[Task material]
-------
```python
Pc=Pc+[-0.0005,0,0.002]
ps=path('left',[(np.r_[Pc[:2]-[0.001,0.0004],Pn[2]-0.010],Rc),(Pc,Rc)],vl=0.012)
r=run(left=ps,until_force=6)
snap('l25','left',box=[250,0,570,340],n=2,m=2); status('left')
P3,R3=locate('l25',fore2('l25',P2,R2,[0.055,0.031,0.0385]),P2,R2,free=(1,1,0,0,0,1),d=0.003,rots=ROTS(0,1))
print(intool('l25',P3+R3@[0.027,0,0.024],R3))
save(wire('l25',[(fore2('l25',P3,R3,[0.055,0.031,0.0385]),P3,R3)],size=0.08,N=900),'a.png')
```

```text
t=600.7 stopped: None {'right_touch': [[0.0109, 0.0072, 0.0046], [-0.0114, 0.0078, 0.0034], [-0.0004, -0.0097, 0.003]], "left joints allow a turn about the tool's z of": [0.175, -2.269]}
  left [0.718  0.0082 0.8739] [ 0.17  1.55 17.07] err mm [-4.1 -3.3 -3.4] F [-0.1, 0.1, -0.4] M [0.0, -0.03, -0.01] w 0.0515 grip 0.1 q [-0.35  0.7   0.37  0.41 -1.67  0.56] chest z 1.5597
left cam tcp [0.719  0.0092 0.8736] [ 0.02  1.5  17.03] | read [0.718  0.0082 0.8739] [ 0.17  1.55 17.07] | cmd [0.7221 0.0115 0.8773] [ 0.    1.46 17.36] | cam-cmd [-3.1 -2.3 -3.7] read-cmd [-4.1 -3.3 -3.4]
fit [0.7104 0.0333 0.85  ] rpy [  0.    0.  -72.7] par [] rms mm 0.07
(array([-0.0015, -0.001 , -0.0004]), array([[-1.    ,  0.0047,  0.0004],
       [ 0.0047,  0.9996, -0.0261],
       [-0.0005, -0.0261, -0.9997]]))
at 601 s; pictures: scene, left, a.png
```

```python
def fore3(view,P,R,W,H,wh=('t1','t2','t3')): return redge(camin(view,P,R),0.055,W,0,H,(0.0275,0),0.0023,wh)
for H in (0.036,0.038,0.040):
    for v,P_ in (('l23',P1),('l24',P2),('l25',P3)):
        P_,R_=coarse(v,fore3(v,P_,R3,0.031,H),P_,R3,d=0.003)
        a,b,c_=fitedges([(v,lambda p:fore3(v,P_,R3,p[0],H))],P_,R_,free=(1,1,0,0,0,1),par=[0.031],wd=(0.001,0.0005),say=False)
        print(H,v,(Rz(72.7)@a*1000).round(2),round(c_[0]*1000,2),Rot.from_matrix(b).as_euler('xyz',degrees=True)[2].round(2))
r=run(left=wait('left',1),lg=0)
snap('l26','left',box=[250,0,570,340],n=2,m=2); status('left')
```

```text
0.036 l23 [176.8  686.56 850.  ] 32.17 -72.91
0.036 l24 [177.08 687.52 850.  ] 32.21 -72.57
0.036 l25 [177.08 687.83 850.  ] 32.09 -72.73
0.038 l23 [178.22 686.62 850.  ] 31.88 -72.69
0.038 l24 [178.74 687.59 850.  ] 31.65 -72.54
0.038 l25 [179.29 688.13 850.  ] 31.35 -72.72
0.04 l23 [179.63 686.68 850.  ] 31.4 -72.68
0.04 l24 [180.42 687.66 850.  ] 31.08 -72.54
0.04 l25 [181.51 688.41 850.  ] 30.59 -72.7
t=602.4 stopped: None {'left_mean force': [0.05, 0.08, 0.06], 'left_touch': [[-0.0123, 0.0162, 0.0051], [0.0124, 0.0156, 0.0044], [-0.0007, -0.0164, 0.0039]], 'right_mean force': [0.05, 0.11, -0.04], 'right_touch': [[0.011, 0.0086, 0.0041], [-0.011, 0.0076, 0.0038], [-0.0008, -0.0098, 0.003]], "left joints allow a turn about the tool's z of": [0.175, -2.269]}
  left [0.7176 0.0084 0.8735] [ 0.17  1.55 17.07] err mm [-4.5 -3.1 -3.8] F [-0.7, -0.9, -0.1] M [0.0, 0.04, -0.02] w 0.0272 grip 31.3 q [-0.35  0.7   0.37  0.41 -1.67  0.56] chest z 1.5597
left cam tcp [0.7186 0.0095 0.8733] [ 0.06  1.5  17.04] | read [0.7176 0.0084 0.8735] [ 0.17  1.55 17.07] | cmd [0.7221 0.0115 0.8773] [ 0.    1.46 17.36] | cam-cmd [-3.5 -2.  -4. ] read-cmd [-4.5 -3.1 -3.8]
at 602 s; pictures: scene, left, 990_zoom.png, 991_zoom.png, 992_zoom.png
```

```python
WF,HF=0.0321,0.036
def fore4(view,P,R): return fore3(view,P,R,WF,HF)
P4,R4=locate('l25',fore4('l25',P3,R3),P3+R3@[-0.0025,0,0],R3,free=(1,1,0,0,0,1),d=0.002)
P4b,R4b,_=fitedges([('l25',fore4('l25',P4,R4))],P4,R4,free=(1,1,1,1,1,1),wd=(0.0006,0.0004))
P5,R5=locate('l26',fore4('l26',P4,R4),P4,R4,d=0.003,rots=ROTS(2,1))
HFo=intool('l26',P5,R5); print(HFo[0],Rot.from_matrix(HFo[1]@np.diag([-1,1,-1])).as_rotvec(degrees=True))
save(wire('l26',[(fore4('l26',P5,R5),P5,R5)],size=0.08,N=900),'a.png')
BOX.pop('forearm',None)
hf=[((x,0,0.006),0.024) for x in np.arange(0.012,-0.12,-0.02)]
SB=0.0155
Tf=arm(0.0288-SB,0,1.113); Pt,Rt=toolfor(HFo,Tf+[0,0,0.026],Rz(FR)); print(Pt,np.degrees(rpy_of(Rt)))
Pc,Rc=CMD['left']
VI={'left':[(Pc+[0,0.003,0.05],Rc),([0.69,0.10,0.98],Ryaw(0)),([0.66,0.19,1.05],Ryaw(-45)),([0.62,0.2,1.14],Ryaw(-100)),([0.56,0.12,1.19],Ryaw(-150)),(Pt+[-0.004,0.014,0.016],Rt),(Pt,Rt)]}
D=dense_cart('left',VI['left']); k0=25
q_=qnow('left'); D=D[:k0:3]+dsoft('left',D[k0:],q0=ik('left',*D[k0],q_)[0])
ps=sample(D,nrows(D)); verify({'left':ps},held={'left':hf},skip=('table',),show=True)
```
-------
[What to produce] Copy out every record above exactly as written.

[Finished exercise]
```python
Pc=Pc+[-0.0005,0,0.002]
ps=path('left',[(np.r_[Pc[:2]-[0.001,0.0004],Pn[2]-0.010],Rc),(Pc,Rc)],vl=0.012)
r=run(left=ps,until_force=6)
snap('l25','left',box=[250,0,570,340],n=2,m=2); status('left')
P3,R3=locate('l25',fore2('l25',P2,R2,[0.055,0.031,0.0385]),P2,R2,free=(1,1,0,0,0,1),d=0.003,rots=ROTS(0,1))
print(intool('l25',P3+R3@[0.027,0,0.024],R3))
save(wire('l25',[(fore2('l25',P3,R3,[0.055,0.031,0.0385]),P3,R3)],size=0.08,N=900),'a.png')
```

```text
t=600.7 stopped: None {'right_touch': [[0.0109, 0.0072, 0.0046], [-0.0114, 0.0078, 0.0034], [-0.0004, -0.0097, 0.003]], "left joints allow a turn about the tool's z of": [0.175, -2.269]}
  left [0.718  0.0082 0.8739] [ 0.17  1.55 17.07] err mm [-4.1 -3.3 -3.4] F [-0.1, 0.1, -0.4] M [0.0, -0.03, -0.01] w 0.0515 grip 0.1 q [-0.35  0.7   0.37  0.41 -1.67  0.56] chest z 1.5597
left cam tcp [0.719  0.0092 0.8736] [ 0.02  1.5  17.03] | read [0.718  0.0082 0.8739] [ 0.17  1.55 17.07] | cmd [0.7221 0.0115 0.8773] [ 0.    1.46 17.36] | cam-cmd [-3.1 -2.3 -3.7] read-cmd [-4.1 -3.3 -3.4]
fit [0.7104 0.0333 0.85  ] rpy [  0.    0.  -72.7] par [] rms mm 0.07
(array([-0.0015, -0.001 , -0.0004]), array([[-1.    ,  0.0047,  0.0004],
       [ 0.0047,  0.9996, -0.0261],
       [-0.0005, -0.0261, -0.9997]]))
at 601 s; pictures: scene, left, a.png
```

```python
def fore3(view,P,R,W,H,wh=('t1','t2','t3')): return redge(camin(view,P,R),0.055,W,0,H,(0.0275,0),0.0023,wh)
for H in (0.036,0.038,0.040):
    for v,P_ in (('l23',P1),('l24',P2),('l25',P3)):
        P_,R_=coarse(v,fore3(v,P_,R3,0.031,H),P_,R3,d=0.003)
        a,b,c_=fitedges([(v,lambda p:fore3(v,P_,R3,p[0],H))],P_,R_,free=(1,1,0,0,0,1),par=[0.031],wd=(0.001,0.0005),say=False)
        print(H,v,(Rz(72.7)@a*1000).round(2),round(c_[0]*1000,2),Rot.from_matrix(b).as_euler('xyz',degrees=True)[2].round(2))
r=run(left=wait('left',1),lg=0)
snap('l26','left',box=[250,0,570,340],n=2,m=2); status('left')
```

```text
0.036 l23 [176.8  686.56 850.  ] 32.17 -72.91
0.036 l24 [177.08 687.52 850.  ] 32.21 -72.57
0.036 l25 [177.08 687.83 850.  ] 32.09 -72.73
0.038 l23 [178.22 686.62 850.  ] 31.88 -72.69
0.038 l24 [178.74 687.59 850.  ] 31.65 -72.54
0.038 l25 [179.29 688.13 850.  ] 31.35 -72.72
0.04 l23 [179.63 686.68 850.  ] 31.4 -72.68
0.04 l24 [180.42 687.66 850.  ] 31.08 -72.54
0.04 l25 [181.51 688.41 850.  ] 30.59 -72.7
t=602.4 stopped: None {'left_mean force': [0.05, 0.08, 0.06], 'left_touch': [[-0.0123, 0.0162, 0.0051], [0.0124, 0.0156, 0.0044], [-0.0007, -0.0164, 0.0039]], 'right_mean force': [0.05, 0.11, -0.04], 'right_touch': [[0.011, 0.0086, 0.0041], [-0.011, 0.0076, 0.0038], [-0.0008, -0.0098, 0.003]], "left joints allow a turn about the tool's z of": [0.175, -2.269]}
  left [0.7176 0.0084 0.8735] [ 0.17  1.55 17.07] err mm [-4.5 -3.1 -3.8] F [-0.7, -0.9, -0.1] M [0.0, 0.04, -0.02] w 0.0272 grip 31.3 q [-0.35  0.7   0.37  0.41 -1.67  0.56] chest z 1.5597
left cam tcp [0.7186 0.0095 0.8733] [ 0.06  1.5  17.04] | read [0.7176 0.0084 0.8735] [ 0.17  1.55 17.07] | cmd [0.7221 0.0115 0.8773] [ 0.    1.46 17.36] | cam-cmd [-3.5 -2.  -4. ] read-cmd [-4.5 -3.1 -3.8]
at 602 s; pictures: scene, left, 990_zoom.png, 991_zoom.png, 992_zoom.png
```

```python
WF,HF=0.0321,0.036
def fore4(view,P,R): return fore3(view,P,R,WF,HF)
P4,R4=locate('l25',fore4('l25',P3,R3),P3+R3@[-0.0025,0,0],R3,free=(1,1,0,0,0,1),d=0.002)
P4b,R4b,_=fitedges([('l25',fore4('l25',P4,R4))],P4,R4,free=(1,1,1,1,1,1),wd=(0.0006,0.0004))
P5,R5=locate('l26',fore4('l26',P4,R4),P4,R4,d=0.003,rots=ROTS(2,1))
HFo=intool('l26',P5,R5); print(HFo[0],Rot.from_matrix(HFo[1]@np.diag([-1,1,-1])).as_rotvec(degrees=True))
save(wire('l26',[(fore4('l26',P5,R5),P5,R5)],size=0.08,N=900),'a.png')
BOX.pop('forearm',None)
hf=[((x,0,0.006),0.024) for x in np.arange(0.012,-0.12,-0.02)]
SB=0.0155
Tf=arm(0.0288-SB,0,1.113); Pt,Rt=toolfor(HFo,Tf+[0,0,0.026],Rz(FR)); print(Pt,np.degrees(rpy_of(Rt)))
Pc,Rc=CMD['left']
VI={'left':[(Pc+[0,0.003,0.05],Rc),([0.69,0.10,0.98],Ryaw(0)),([0.66,0.19,1.05],Ryaw(-45)),([0.62,0.2,1.14],Ryaw(-100)),([0.56,0.12,1.19],Ryaw(-150)),(Pt+[-0.004,0.014,0.016],Rt),(Pt,Rt)]}
D=dense_cart('left',VI['left']); k0=25
q_=qnow('left'); D=D[:k0:3]+dsoft('left',D[k0:],q0=ik('left',*D[k0],q_)[0])
ps=sample(D,nrows(D)); verify({'left':ps},held={'left':hf},skip=('table',),show=True)
```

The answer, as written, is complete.